Q&A: The Torah Versus Human Morality
The Torah Versus Human Morality
Question
Hello Rabbi Michi. I’m currently listening to the debate you had with Yaron Yadan, and there’s still some unresolved issue for me in your view of morality and the Torah. I’ll lay it out and would be glad for an explanation.
In the episode you basically argue that the Torah is a divine command that obligates you to some degree, and in addition you have a human moral command, and sometimes the two stand in contradiction. I completely understand that, and I also agree with it. But you argue that the Torah does not speak about morality at all—my question is why you do not hold that the Torah itself is the true moral command, but that human beings are incapable of arriving at an understanding of it on their own, since it comes from God, whose understanding we have no access to.
The practical implication of the question is that when there is a clash between your private morality and the command in the Torah, sometimes, according to what you say, you will act in favor of human morality and not the Torah. How can that be? After all, you would agree with me that private, human, rational morality changes from one era to another. Your morality is not the morality of Alexander the Great, nor that of Aristotle—even though both of them arrived at moral insights by reason alone. In other words, human morality is never absolute. Why do you see it as something significant enough that when it clashes with Jewish law / the words of the Torah, you would sometimes prefer it?
Answer
The moral command is not human but divine. Without God there is no validity to moral commands (see Column 456). Of course, the interpretation of morality is human. The same is true with respect to Jewish law. Its source and authority come from the Holy One, blessed be He, but the interpretation is human.
One can of course say whatever one wants. Paper can absorb anything. But to say that slaughtering animals is moral is to empty the word “morality” of content. It is mere empty talk. We understand very well what morality is, and that does not fall under that concept. By the way, there is no such thing as divine morality or Jewish morality or any other morality. There is morality, period. Morality does not change from one era to another. Our conceptions of it are what change (I tend to think we are making progress, much like in our scientific understanding).

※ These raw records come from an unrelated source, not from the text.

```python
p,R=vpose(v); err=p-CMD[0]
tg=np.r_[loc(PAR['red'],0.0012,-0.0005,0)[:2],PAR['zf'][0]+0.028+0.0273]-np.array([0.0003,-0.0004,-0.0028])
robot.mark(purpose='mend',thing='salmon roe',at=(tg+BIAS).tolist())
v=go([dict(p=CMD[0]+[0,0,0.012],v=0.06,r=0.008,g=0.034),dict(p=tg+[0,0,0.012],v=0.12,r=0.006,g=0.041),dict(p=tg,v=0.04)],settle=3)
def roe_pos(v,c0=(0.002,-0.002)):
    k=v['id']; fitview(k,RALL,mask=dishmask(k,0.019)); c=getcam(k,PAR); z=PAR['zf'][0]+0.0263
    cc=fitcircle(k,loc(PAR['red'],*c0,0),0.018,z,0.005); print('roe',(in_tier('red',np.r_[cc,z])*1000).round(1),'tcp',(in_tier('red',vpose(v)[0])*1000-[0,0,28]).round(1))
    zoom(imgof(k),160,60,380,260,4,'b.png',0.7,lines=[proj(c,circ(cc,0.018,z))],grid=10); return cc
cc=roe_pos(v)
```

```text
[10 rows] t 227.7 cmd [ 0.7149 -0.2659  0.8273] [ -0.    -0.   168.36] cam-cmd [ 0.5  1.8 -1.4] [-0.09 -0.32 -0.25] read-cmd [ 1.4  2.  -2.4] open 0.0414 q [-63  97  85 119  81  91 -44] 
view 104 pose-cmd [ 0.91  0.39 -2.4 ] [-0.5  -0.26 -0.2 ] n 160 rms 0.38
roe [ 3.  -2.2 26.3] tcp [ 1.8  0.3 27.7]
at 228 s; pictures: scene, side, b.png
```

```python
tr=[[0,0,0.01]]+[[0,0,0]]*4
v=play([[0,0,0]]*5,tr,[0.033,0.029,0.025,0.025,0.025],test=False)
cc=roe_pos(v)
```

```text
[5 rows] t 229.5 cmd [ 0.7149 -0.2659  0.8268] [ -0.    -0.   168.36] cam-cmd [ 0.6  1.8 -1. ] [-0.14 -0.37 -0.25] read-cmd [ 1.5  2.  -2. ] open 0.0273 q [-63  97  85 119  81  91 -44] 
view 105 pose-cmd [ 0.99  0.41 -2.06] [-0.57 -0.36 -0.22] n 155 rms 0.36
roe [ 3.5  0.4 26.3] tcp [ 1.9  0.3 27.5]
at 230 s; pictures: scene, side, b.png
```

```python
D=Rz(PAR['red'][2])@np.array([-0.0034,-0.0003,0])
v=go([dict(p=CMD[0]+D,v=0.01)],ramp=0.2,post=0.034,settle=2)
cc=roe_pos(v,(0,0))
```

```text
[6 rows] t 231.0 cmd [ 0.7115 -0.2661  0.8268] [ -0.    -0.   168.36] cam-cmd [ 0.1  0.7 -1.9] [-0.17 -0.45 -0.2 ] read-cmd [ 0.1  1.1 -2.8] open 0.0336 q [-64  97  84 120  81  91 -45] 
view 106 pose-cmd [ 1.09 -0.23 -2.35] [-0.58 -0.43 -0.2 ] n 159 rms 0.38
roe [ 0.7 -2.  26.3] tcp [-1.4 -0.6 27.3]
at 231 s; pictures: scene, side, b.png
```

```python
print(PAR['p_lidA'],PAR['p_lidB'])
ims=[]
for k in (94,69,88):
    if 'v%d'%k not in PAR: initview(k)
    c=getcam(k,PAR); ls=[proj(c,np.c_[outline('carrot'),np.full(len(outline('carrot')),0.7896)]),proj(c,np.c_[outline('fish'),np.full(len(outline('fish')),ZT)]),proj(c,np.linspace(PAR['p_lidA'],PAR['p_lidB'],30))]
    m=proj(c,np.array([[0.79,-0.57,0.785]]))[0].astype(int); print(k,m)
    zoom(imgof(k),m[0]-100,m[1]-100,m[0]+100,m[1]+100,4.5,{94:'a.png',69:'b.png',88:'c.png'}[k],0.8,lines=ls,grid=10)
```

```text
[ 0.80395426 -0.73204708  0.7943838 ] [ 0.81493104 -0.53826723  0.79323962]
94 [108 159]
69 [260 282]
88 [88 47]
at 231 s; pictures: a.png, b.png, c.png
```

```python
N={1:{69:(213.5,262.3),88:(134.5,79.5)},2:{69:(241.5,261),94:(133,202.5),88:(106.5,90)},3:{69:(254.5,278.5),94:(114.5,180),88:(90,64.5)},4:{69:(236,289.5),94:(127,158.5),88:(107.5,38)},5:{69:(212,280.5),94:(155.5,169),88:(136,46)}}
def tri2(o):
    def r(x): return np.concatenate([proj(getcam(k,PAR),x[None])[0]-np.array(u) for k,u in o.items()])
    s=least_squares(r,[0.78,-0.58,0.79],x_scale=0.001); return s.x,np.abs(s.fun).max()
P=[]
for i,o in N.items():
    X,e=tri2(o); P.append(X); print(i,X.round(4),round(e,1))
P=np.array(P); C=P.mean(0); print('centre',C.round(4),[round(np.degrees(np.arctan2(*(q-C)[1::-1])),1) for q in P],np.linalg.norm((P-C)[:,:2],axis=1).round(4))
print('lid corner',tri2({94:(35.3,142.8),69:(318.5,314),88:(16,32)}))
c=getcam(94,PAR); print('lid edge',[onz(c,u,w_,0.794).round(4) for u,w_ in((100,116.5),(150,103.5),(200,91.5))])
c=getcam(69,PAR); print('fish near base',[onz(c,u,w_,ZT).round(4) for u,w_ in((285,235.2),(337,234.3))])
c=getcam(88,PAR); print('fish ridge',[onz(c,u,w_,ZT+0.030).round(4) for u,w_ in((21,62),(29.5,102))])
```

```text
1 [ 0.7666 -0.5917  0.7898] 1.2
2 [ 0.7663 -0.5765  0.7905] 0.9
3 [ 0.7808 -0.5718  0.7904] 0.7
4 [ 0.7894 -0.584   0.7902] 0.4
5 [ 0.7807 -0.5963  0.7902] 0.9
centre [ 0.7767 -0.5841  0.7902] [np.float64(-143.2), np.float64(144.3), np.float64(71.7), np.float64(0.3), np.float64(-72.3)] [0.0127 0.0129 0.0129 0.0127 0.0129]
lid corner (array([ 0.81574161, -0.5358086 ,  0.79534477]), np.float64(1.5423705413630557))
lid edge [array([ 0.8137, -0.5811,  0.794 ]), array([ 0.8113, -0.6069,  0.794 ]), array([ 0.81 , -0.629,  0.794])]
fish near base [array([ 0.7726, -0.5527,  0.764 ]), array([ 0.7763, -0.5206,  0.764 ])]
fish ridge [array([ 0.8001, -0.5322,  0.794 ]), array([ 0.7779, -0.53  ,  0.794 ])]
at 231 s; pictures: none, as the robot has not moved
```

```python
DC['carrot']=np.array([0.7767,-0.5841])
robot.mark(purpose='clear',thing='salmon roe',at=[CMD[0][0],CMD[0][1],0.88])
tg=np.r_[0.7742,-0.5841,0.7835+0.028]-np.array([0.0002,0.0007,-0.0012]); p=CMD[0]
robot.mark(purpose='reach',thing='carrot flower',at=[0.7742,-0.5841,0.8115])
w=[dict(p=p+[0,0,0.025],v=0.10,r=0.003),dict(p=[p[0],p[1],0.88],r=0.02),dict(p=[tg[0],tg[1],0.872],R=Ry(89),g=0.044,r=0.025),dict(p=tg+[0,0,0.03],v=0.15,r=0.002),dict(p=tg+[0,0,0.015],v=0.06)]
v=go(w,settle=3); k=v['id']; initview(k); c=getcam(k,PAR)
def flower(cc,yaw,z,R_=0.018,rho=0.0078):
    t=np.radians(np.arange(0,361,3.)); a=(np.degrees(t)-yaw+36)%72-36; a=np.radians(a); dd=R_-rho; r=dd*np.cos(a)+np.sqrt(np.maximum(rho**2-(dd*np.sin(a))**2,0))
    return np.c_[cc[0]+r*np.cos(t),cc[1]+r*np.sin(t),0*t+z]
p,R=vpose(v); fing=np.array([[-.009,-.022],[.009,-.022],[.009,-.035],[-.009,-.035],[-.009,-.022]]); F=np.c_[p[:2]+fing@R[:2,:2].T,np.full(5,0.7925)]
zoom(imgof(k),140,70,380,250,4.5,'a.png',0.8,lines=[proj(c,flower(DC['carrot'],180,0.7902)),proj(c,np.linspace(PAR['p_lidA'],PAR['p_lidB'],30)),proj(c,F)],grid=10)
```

Exactly the same is true regarding Jewish law. So I do not understand what this whole discussion changes. Even if the source of morality or of Jewish law is God, the interpretation always belongs to our world, and that changes over time and is not certain and is open to mistakes. In this respect there is no difference at all between Jewish law and morality. On the contrary, I expect far more mistakes in interpreting Jewish law than in interpreting morality, because morality we understand well, whereas Jewish law we do not.
I have dealt in many places, in very great detail, with the question of morality and its relationship to Jewish law. You can search here on the site, both in columns and in lecture series. If it interests you, you are welcome to listen and read.